Calcutta High Court
Commissioner Of Income-Tax vs Economic And Entrepreneurship ... on 9 January, 1991
Equivalent citations: [1991]188ITR540(CAL)
JUDGMENT Ajit K. Sengupta, J.
1. In this reference under Section 256(1) of the Income-tax Act, 1961, for the assessment year 1982-83, the following question of law has been referred to this court:
"Whether, on the facts and in the circumstances of the case, the income of the health centre owned by the assessee is exempt under Section 10(22A) of the Income-tax Act, 1961 ?"
The facts leading to this reference are stated hereinafter :
The assessee was registered under Section 25 of the Companies Act, 1956, on December 23, 1971. It is engaged in running a health centre for the benefit of persons suffering from illness or requiring medical attention or rehabilitation. It also derives income from business in contracts. It appeared that the assessee was being treated as a charitable institution and its income was being exempted under Section 11 of the Act. During the year under consideration, the income-tax Officer held that the assessee was not entitled to the exemption under Section 11 of the Act because the provisions of Section 13(2) of the Act were infringed. The assessee had also claimed, alternatively, exemption under Section 10(22A) of the Act in respect of income derived from the health centre. The Income-tax Officer denied this exemption also on the ground that the assessee had utilised the surplus of the health centre for creating a fund to be used for future health centres. In that view of the matter, the Income-tax Officer denied exemption to the assessee and made the assessment accordingly.
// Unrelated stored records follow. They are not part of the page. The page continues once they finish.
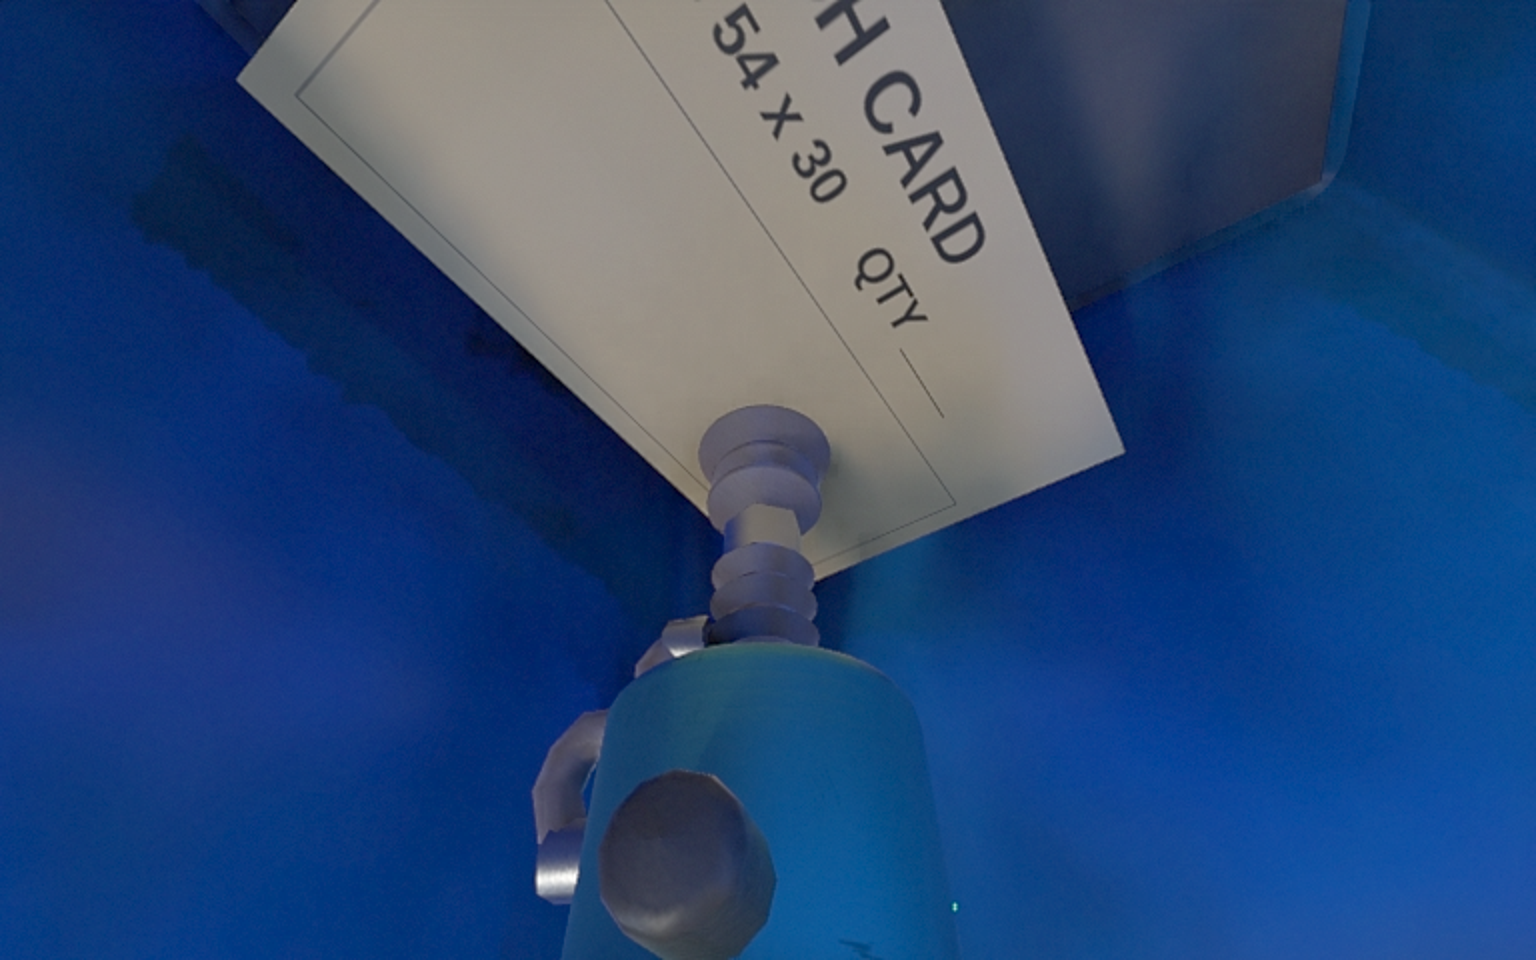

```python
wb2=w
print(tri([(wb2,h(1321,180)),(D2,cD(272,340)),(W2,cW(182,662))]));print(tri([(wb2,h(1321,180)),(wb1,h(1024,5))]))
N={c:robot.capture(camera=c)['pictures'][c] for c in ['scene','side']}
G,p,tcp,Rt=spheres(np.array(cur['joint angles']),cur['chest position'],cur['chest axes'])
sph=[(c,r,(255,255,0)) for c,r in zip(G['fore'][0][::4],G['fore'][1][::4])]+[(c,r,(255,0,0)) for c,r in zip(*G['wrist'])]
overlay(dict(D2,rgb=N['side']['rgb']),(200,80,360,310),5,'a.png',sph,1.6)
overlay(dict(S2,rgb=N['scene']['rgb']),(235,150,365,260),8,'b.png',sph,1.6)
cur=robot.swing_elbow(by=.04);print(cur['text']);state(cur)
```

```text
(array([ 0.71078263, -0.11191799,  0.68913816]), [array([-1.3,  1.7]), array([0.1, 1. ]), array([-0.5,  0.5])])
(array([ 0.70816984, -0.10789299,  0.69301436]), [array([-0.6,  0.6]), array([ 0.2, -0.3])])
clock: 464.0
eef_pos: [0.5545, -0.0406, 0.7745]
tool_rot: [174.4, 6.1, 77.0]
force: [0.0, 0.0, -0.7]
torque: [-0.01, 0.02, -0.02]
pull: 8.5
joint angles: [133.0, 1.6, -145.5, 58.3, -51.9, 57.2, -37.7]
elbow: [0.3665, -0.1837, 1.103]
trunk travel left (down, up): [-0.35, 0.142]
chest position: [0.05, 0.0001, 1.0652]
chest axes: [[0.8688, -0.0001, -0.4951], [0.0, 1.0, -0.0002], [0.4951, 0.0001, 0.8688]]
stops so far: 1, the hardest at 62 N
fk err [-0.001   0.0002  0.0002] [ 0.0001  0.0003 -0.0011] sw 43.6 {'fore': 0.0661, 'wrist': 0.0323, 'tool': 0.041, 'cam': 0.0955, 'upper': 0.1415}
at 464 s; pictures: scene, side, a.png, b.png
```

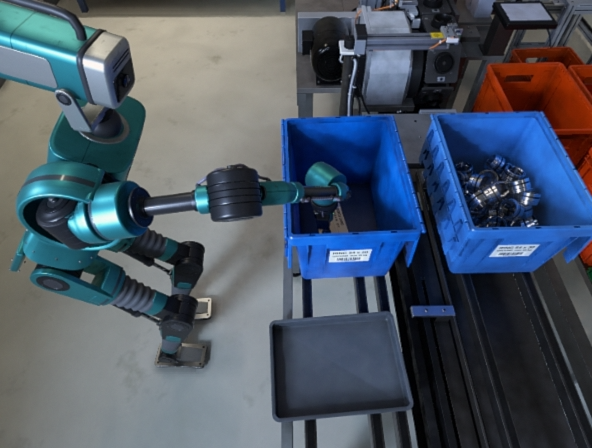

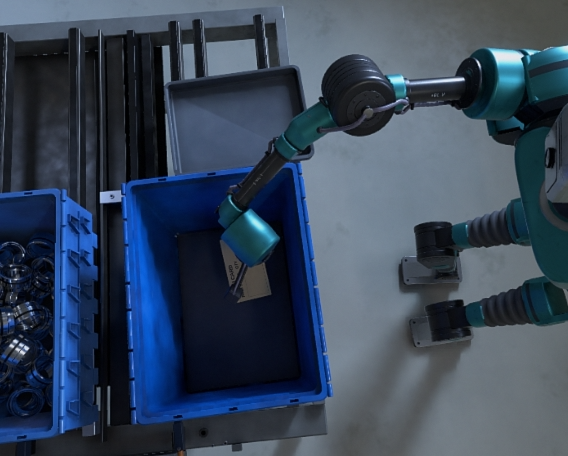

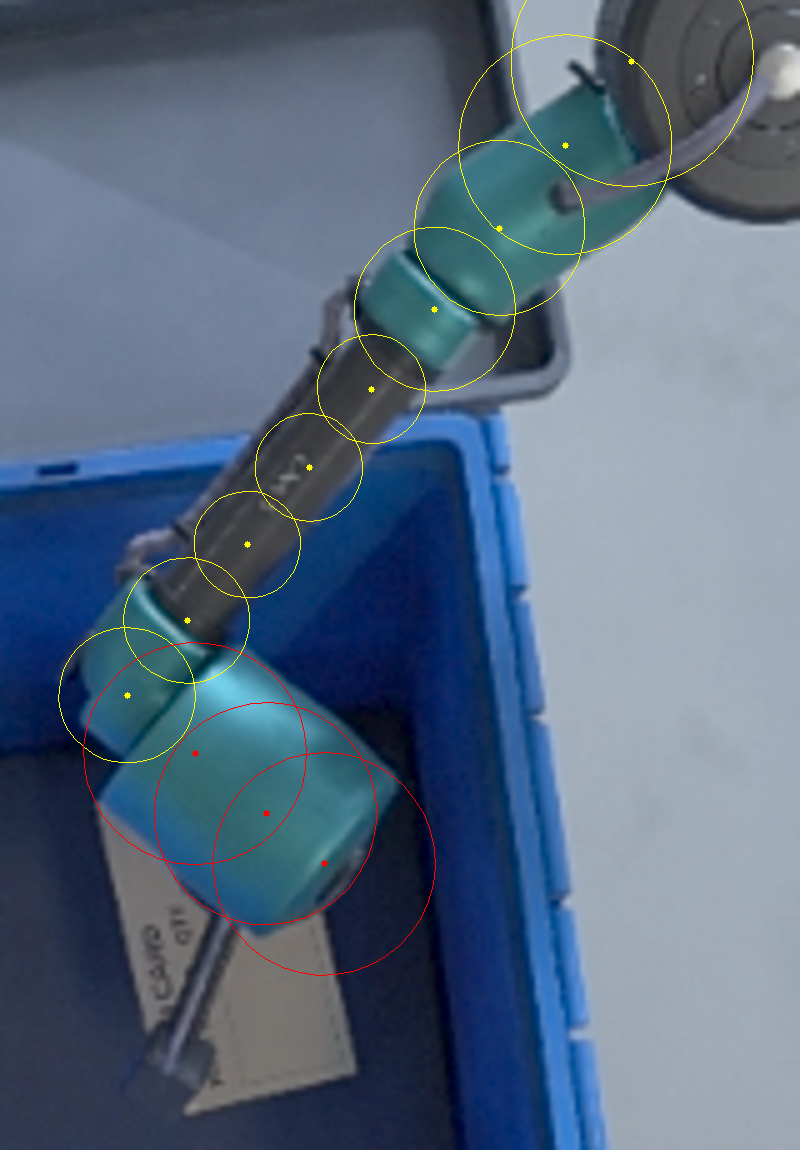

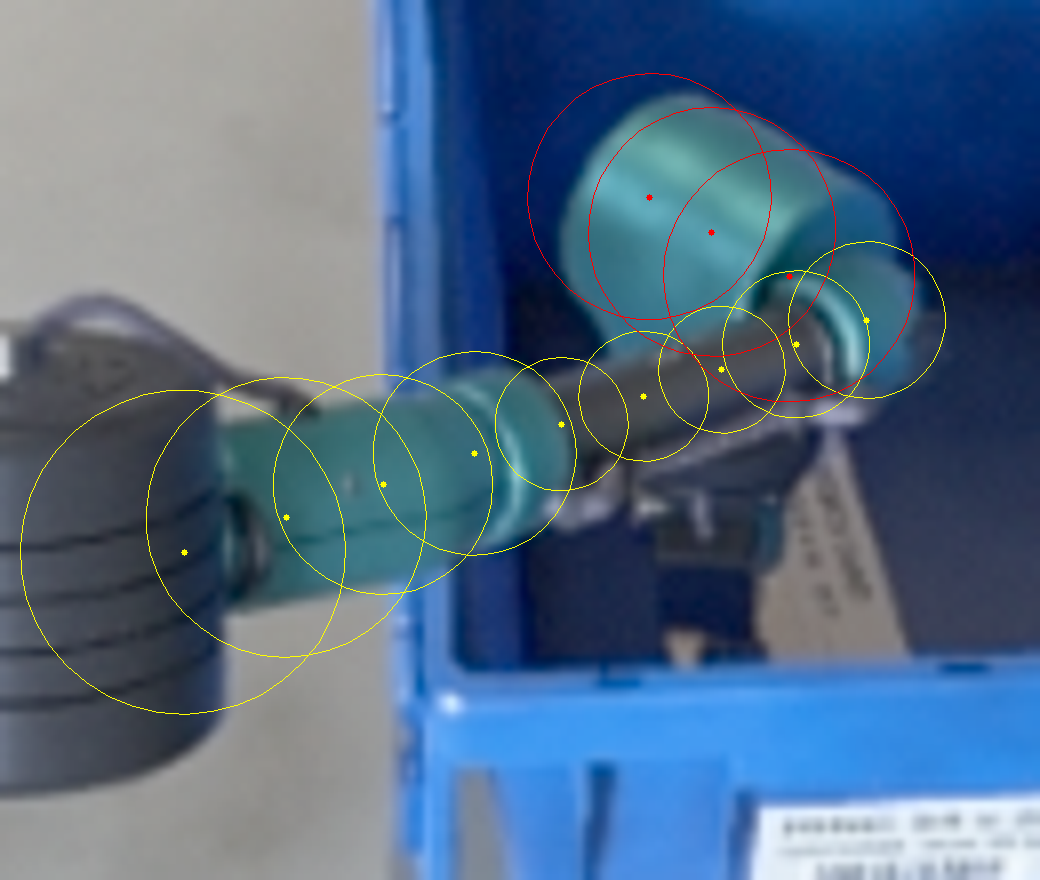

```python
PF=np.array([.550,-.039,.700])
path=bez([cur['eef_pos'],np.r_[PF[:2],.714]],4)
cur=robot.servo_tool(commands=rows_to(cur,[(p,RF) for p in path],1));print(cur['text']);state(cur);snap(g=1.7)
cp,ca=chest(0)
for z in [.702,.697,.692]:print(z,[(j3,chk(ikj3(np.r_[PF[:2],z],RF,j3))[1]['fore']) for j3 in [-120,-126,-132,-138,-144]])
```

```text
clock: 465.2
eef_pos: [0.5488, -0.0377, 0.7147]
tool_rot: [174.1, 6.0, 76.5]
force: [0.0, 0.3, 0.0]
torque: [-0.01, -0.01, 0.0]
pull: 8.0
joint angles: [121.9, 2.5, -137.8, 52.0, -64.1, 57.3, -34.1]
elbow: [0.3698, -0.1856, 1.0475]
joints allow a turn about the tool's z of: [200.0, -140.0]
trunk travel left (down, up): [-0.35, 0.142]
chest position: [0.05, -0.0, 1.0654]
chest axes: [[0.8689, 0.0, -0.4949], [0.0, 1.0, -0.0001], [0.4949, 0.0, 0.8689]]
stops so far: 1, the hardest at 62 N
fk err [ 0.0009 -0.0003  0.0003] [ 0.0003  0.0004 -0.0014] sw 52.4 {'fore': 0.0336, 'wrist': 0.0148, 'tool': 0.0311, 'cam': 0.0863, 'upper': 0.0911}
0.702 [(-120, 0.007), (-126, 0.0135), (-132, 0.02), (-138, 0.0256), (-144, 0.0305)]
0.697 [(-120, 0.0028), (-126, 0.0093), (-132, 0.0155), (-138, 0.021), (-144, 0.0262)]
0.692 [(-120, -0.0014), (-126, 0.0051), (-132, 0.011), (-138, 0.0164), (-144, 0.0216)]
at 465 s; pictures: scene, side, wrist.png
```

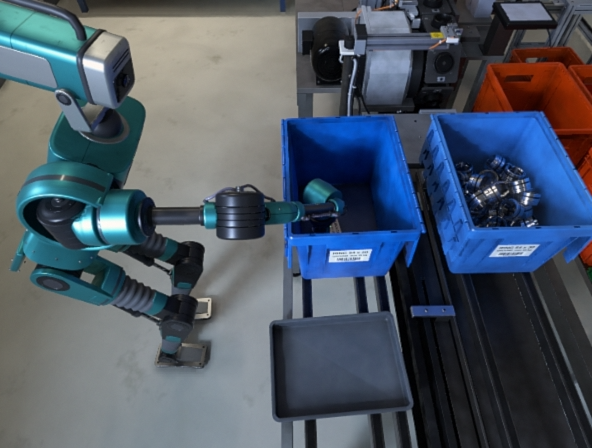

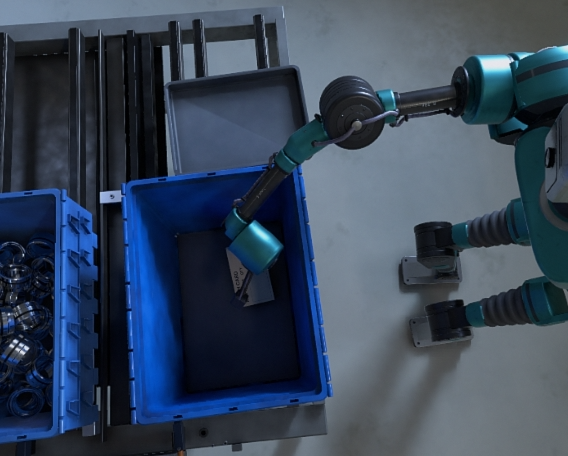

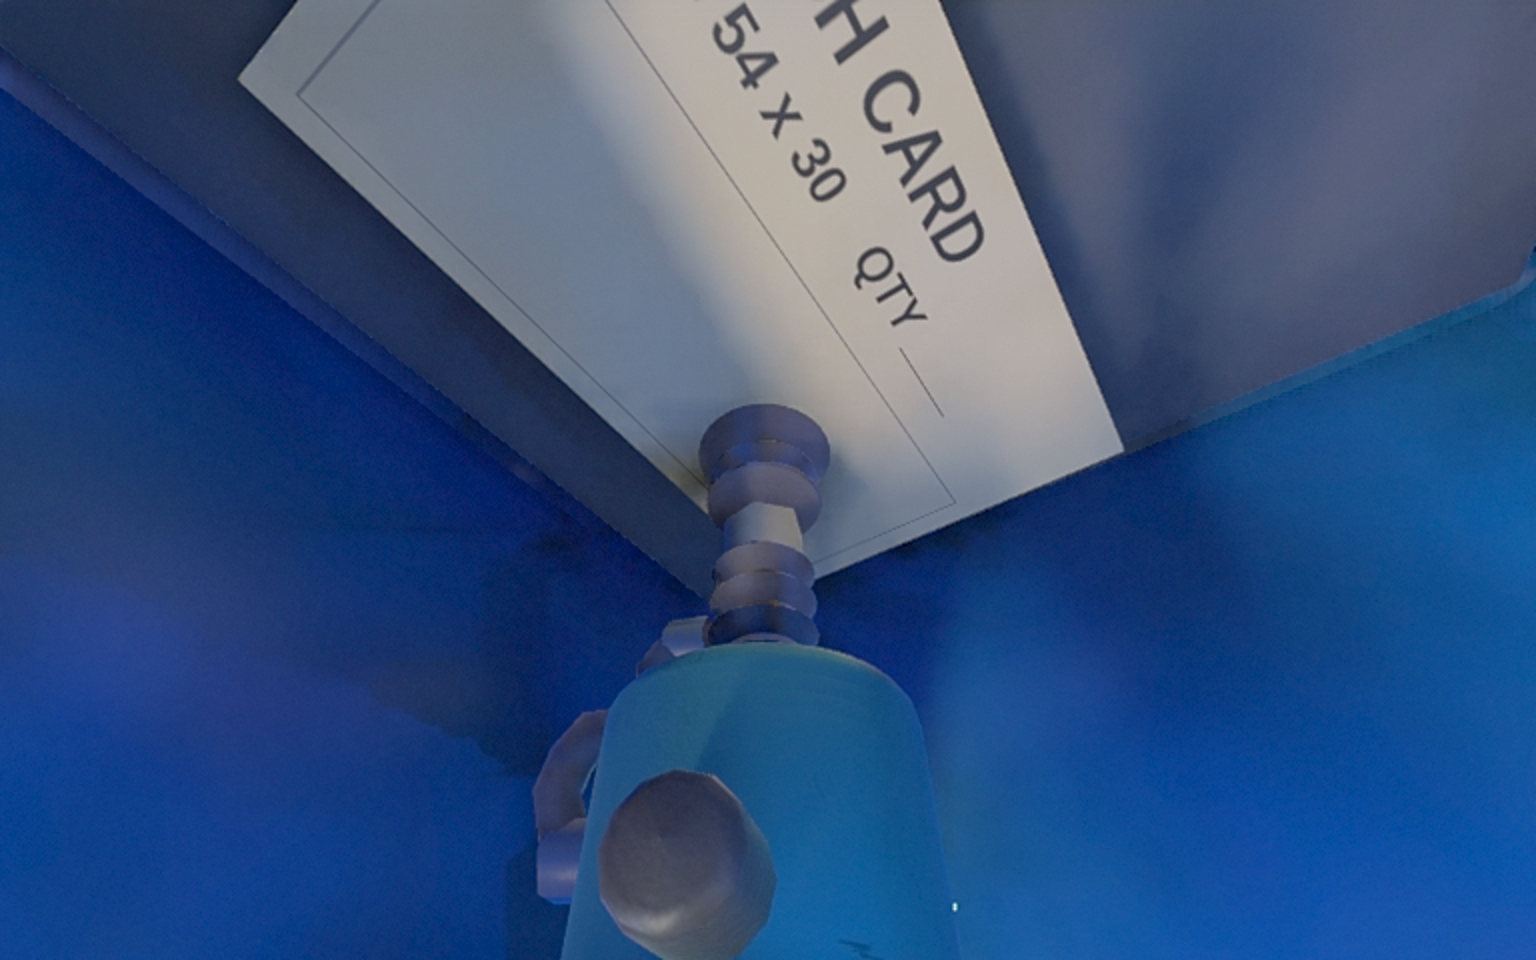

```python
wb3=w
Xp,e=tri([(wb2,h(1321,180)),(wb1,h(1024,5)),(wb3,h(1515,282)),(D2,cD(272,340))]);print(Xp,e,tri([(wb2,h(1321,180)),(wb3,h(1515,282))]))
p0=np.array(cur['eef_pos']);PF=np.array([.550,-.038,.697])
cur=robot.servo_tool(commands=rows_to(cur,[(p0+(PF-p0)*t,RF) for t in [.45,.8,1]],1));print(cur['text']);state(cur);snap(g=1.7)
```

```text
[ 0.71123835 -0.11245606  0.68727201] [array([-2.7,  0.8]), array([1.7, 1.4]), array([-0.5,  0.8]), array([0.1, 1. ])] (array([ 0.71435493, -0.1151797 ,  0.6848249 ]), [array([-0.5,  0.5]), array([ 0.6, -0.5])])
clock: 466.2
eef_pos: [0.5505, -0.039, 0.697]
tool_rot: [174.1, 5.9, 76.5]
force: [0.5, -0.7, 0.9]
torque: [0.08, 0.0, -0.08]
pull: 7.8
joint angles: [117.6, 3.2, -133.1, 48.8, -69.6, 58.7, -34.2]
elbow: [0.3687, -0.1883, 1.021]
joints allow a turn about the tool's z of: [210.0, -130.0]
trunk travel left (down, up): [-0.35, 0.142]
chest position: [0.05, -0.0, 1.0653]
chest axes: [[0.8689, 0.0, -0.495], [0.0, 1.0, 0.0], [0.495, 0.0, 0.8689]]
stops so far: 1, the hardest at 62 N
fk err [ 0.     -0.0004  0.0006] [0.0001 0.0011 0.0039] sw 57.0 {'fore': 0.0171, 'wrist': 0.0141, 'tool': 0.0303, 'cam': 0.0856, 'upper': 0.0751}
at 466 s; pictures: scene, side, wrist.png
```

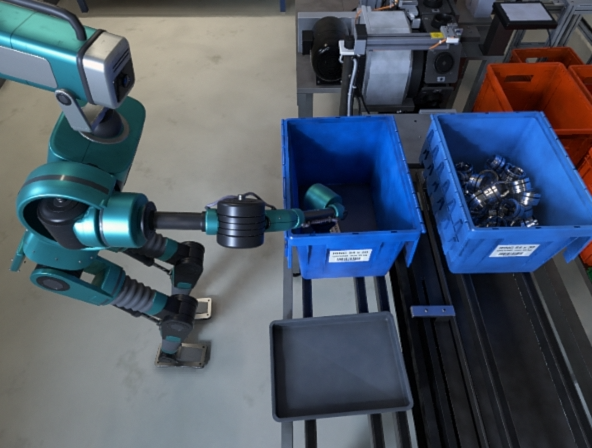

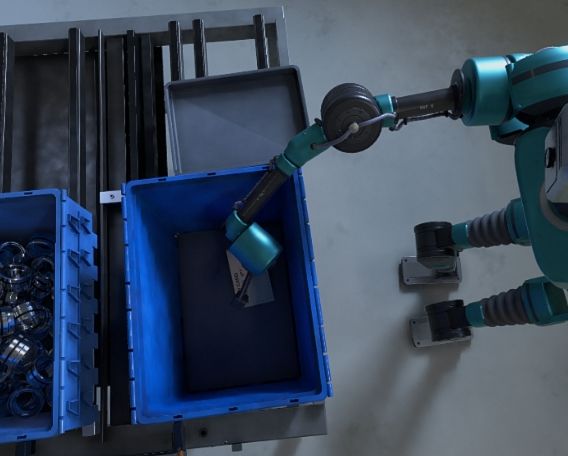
The assessee appealed to the Commissioner of Income-tax (Appeals) and contended that the Income-tax Officer erred in his decision. The Commissioner of Income-tax (Appeals) considered the contentions of the assessee and held that the health centre run by the assessee was entitled to the exemption under Section 10(22A) of the Act because the surplus of the health centre had been utilised for purchasing land and medical equipment and the land was intended to be used for setting up another health centre.
2. The Department appealed to the Tribunal and contended that the Commissioner of Income-tax (Appeals) erred in his decision. It was urged that the assessee was doing business in contract work and the income from the health centre as well as the contract business was mixed up and a common income and expenditure account had been drawn up. There was no separate balance-sheet for the health centre even though a separate income and expenditure account had been drawn up for the health centre showing a surplus of Rs. 3,70,279. The said surplus of the health centre was adjusted against the deficit of the business income so that it was not utilised for any philanthropic purposes. There were separate rules and regulations for the health centre. Hence, it was urged that the decision of the Commissioner of Income-tax (Appeals) deserved to be reversed.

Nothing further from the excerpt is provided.